There I was, in my senior year of high school, clicking my pen as the final days of the semester rolled by. I was waiting for college decision letters, I was waiting for my annoying AP classes to be over and, most importantly, I was waiting to move away and live on my own.
I’d had enough of waiting. It was my only constant in life, and I couldn’t be bothered to do anything except doomscroll all day.
So I took a practice LSAT, or Law School Admissions Test.
Doesn’t make much sense, does it? How is it possible that someone could become so bored that taking the LSAT could become an interesting and worthwhile thing to do?
Apparently, I had reached that point.
I learned two things that day. The first is that the LSAT isn’t as scary as people make it out to be. The second is that — in some circumstances — the advice to wait to study for graduate school exams in your junior or senior year is misguided.
Fundamentally, the underlying issue with the suggestion that students should wait to take graduate school exams until later in their college careers is that this suggestion is based on the average student’s overall “schedule” for their undergraduate education.

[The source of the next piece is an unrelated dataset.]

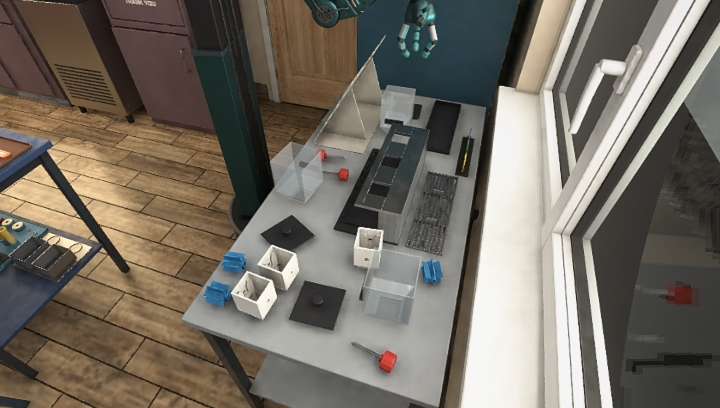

In the initial years of college, students are mostly concerned with getting their core curriculum requirements out of the way. Depending on the major, core curriculum or major requirements can comprise the primary difficulty of undergraduate education, preventing effective studying early in undergrad.
On the contrary, students primarily take electives during their junior and senior years, allowing more time to study for grad school exams. In essence, that’s the basis for this strategy: Study while you have time, not early in college when you’re starting classes and becoming acquainted with college life.
There are a couple of problems with that idea.
First, some students are busier during their junior or senior years than they are during freshman or sophomore year.
It’s true that you could take a bunch of blow-off electives during your final years in college, but it’s also possible that you might want to be involved in student organization leadership, advanced research opportunities or even a job later on in undergrad.
If that’s the case, you might not have much time to study for graduate school exams as an upperclassman, leaving the majority of the time you might want to use to study for these exams available to you earlier in college.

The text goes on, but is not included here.